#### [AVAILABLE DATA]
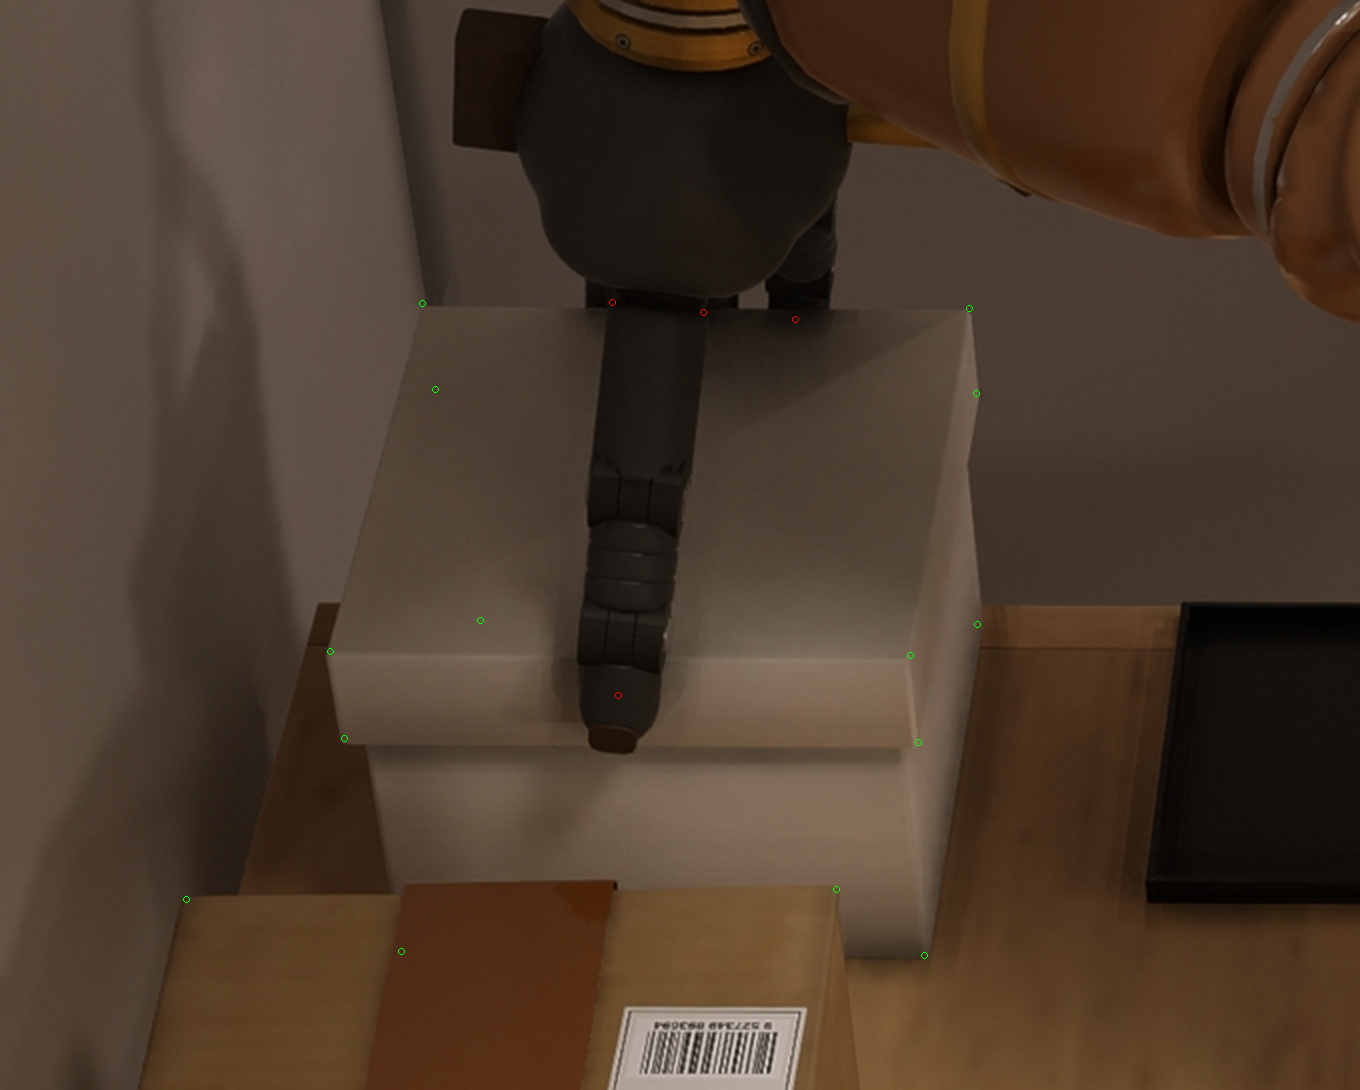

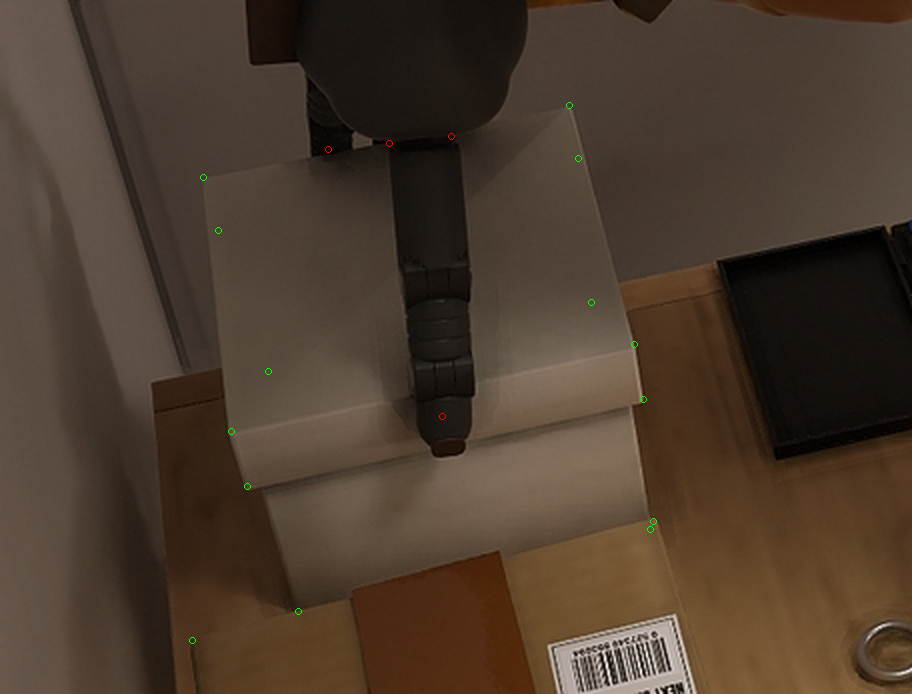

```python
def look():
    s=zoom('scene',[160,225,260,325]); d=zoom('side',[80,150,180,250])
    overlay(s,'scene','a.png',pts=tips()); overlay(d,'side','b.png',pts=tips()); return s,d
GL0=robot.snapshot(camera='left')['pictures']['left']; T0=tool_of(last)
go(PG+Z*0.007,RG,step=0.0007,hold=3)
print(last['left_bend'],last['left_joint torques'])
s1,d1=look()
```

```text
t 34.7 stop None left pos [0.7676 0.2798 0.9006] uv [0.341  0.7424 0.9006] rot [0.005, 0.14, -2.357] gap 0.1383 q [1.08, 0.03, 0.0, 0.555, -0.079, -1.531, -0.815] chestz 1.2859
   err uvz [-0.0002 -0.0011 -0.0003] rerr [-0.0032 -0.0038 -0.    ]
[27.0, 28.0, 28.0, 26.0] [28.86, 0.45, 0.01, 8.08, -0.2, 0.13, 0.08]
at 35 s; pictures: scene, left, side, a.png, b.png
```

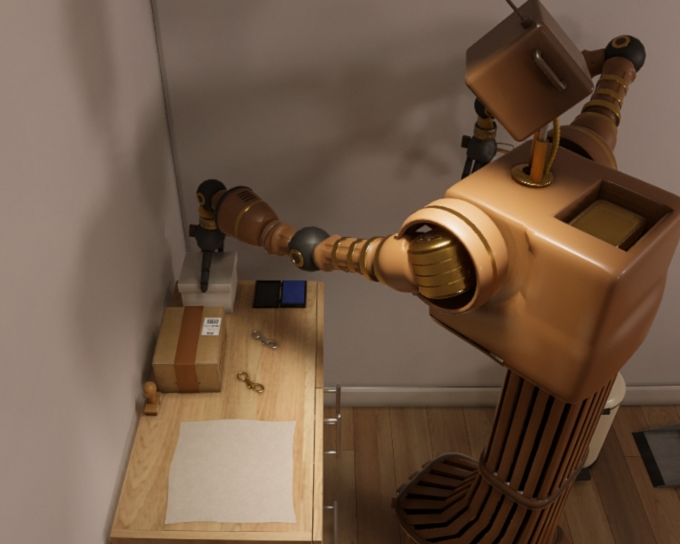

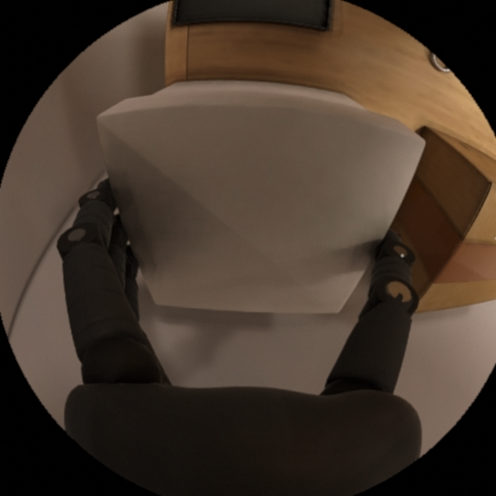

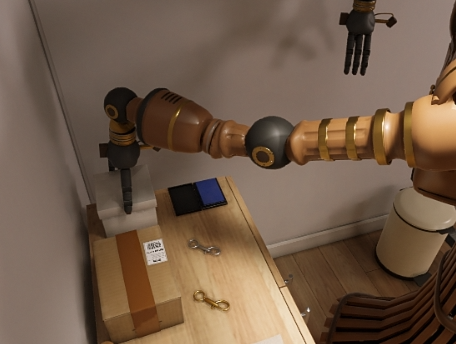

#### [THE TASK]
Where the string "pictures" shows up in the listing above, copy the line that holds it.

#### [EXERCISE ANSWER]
GL0=robot.snapshot(camera='left')['pictures']['left']; T0=tool_of(last)
at 35 s; pictures: scene, left, side, a.png, b.png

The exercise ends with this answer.